I met one amazing family who had this massive house and horses in Crimea, which they left — just left everything immediately, took as many horses as they could and headed to Luhansk in early March 2014. Then the Russians kind of followed them to Luhansk and took over, and they had to go to Kyiv with their horses. There are literally a million and a half stories of people who did leave, but a lot of people did not leave, for a whole really complex set of reasons. They would go over for their pensions.

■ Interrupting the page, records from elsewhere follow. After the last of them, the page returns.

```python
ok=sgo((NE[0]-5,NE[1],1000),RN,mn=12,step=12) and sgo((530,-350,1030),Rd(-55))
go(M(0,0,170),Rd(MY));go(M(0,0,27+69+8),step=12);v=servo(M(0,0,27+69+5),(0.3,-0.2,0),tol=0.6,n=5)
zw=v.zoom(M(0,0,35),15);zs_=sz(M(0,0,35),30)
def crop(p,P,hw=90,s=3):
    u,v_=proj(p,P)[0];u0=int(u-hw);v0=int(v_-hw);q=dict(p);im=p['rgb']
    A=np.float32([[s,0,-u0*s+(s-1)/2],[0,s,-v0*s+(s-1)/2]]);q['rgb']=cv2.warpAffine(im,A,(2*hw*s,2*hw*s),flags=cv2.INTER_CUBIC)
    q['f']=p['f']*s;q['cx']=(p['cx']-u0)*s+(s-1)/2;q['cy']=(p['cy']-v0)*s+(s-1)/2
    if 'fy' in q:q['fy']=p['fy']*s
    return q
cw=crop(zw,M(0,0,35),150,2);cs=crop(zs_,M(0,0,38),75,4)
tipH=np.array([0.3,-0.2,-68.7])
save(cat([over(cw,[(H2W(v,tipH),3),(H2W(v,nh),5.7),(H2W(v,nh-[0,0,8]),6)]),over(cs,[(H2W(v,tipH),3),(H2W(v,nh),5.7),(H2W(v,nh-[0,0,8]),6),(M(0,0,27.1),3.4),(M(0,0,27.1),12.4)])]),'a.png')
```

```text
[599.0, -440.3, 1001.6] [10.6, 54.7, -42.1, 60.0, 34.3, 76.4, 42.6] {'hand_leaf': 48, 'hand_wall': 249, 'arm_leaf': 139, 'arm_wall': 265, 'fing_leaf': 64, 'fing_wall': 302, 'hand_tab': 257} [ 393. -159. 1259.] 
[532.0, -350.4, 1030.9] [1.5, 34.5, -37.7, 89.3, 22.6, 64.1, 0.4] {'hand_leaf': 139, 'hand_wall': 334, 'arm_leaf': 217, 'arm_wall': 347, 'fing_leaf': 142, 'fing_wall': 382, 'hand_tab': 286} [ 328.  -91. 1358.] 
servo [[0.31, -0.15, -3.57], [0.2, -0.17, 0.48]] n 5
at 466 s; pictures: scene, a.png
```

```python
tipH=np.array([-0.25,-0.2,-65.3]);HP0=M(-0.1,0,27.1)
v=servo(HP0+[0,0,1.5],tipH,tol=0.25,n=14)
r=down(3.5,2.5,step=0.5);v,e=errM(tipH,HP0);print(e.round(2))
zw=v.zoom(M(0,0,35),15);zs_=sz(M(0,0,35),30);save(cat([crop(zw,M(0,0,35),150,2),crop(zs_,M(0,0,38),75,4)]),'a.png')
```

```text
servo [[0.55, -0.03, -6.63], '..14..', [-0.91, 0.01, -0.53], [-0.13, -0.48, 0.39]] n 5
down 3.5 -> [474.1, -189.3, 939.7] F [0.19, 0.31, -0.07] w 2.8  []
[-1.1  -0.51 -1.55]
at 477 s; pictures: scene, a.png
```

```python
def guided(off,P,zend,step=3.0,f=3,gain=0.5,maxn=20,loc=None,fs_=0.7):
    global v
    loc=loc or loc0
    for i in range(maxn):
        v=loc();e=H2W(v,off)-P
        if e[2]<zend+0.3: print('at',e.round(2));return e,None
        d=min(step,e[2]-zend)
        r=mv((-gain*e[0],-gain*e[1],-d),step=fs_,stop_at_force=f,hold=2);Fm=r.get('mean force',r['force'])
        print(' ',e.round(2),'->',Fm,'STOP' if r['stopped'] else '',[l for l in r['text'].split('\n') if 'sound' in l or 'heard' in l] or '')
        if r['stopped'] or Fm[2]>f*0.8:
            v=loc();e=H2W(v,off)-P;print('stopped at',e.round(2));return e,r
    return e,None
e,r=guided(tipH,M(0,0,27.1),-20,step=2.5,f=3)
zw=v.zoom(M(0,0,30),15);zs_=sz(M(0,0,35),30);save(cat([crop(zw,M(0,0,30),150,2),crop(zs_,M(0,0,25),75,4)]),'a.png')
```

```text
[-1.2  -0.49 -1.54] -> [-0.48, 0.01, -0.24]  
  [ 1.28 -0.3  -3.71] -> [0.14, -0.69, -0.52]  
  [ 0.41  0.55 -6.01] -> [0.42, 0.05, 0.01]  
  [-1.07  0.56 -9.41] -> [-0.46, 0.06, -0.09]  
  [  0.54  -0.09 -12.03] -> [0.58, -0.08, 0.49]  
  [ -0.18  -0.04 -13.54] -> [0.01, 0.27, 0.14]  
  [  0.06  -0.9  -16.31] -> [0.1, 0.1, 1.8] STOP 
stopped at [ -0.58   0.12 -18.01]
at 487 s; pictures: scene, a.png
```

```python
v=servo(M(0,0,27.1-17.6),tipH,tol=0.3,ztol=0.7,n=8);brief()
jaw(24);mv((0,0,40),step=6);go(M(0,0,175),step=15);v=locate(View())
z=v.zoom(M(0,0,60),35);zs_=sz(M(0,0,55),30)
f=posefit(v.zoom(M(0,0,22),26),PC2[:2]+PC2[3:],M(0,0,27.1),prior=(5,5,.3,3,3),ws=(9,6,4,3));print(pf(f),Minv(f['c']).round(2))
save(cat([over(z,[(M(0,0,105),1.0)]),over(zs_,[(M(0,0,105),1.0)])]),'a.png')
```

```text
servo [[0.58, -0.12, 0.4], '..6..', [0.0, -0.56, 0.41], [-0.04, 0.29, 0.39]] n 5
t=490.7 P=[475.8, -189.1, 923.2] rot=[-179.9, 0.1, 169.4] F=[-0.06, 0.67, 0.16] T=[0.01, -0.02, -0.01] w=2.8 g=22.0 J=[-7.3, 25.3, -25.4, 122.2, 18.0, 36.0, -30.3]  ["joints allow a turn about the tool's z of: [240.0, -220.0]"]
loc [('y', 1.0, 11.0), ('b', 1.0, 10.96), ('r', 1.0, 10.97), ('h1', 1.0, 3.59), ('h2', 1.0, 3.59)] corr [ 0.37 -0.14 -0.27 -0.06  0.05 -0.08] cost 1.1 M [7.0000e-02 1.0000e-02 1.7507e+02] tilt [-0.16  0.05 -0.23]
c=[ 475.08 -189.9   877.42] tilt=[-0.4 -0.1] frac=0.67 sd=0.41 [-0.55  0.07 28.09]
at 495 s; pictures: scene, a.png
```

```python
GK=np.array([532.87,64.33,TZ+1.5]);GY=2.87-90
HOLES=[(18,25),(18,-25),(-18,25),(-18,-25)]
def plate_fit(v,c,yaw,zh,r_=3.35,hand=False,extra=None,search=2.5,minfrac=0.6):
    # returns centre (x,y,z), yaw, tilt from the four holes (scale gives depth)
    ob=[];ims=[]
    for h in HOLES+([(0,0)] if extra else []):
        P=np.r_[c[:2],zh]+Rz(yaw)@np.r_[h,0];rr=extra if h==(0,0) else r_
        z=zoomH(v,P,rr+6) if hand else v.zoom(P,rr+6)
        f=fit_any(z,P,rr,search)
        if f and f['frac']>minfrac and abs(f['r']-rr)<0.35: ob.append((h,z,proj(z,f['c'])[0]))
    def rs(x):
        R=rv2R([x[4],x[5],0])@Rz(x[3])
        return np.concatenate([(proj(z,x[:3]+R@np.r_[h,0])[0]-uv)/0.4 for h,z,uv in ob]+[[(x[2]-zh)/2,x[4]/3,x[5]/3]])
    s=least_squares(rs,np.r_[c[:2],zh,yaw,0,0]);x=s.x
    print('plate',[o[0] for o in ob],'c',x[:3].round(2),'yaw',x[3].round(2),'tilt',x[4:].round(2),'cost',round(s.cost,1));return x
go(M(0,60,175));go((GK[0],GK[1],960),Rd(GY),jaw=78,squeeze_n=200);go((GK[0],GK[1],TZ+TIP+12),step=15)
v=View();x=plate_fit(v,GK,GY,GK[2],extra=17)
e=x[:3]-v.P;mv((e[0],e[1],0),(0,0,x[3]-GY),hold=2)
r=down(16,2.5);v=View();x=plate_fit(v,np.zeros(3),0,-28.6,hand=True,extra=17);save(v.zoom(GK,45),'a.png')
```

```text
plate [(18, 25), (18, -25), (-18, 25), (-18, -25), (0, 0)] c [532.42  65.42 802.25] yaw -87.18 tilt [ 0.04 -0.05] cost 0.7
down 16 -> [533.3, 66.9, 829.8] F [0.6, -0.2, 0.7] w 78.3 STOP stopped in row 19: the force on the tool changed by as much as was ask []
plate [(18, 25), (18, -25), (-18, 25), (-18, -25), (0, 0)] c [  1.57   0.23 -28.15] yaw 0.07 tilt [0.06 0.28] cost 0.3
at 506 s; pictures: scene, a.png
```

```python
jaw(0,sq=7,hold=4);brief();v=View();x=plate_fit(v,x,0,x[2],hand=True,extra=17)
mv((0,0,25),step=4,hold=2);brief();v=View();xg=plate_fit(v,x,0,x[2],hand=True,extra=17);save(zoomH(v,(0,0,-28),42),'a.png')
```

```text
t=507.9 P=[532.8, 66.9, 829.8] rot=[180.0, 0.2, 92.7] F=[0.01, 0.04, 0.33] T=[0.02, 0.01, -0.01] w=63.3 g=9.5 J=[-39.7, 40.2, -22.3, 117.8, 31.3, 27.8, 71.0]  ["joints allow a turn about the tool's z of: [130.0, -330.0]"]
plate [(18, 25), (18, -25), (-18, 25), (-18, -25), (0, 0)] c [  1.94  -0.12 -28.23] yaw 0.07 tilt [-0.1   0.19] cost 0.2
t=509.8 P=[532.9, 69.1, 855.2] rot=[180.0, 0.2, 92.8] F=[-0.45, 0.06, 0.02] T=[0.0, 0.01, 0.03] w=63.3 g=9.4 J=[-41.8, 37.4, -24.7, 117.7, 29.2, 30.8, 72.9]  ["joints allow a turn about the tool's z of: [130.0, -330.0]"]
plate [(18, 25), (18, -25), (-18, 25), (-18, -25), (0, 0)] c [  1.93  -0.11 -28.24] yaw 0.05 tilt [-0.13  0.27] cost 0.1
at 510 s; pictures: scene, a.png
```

Certain people we know — at the beginning of the full-scale invasion, I was encouraging friends of mine to leave immediately, and trying to help them find places in western Europe to live. These people, who recently were terribly affected when my apartment building in Dnipro was bombed two weeks ago, that I talked about, and my neighbour’s mother was killed in that attack — I often reflect on how brave these people were. These are younger people with the means to leave, with the financial means and the cultural means to go, but their attitude is: this is my home, I am not leaving. The Russians — this is why the Russians are still stuck a thousand kilometres east of Kyiv: because so many people refuse to leave. It is just friction for them, quite apart from fighting. I admire it greatly. It would not be my intuition, but it is a really interesting question, Wendy.